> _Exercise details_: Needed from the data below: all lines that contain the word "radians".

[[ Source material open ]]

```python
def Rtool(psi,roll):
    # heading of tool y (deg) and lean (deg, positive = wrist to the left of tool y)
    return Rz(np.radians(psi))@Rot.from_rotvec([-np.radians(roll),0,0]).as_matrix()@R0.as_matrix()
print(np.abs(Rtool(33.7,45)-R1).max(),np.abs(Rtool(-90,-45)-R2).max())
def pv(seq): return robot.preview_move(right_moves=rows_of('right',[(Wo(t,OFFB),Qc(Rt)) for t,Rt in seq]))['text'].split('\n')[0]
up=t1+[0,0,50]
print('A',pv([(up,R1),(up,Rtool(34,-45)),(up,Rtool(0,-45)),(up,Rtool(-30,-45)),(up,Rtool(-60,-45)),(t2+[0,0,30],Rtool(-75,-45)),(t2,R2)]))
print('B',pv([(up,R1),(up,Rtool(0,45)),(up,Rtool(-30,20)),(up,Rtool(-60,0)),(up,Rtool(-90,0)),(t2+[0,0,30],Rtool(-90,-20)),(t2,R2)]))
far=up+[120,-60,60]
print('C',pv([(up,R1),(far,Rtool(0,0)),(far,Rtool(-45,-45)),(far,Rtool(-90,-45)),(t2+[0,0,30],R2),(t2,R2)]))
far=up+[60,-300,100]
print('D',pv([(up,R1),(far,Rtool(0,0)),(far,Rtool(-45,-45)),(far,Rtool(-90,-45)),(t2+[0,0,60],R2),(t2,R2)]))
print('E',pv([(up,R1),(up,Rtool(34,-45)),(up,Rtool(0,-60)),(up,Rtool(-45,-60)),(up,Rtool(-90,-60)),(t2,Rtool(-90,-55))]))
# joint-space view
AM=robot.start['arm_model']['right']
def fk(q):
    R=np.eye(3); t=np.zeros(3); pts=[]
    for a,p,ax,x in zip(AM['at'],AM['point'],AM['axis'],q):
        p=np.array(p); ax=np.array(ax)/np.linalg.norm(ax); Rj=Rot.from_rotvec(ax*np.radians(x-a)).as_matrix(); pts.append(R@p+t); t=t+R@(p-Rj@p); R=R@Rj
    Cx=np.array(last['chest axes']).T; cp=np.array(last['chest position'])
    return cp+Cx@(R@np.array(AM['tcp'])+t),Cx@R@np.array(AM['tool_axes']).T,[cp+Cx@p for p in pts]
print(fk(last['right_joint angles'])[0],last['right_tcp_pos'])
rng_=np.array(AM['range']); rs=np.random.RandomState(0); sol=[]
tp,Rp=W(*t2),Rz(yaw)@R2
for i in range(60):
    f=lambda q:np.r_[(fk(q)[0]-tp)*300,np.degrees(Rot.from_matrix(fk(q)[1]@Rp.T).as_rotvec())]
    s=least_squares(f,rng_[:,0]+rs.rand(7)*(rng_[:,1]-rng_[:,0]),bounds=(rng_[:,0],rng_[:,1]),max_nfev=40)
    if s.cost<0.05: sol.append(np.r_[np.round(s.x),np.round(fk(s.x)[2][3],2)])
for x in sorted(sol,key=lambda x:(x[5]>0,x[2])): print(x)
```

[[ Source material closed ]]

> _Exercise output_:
    return Rz(np.radians(psi))@Rot.from_rotvec([-np.radians(roll),0,0]).as_matrix()@R0.as_matrix()
        p=np.array(p); ax=np.array(ax)/np.linalg.norm(ax); Rj=Rot.from_rotvec(ax*np.radians(x-a)).as_matrix(); pts.append(R@p+t); t=t+R@(p-Rj@p); R=R@Rj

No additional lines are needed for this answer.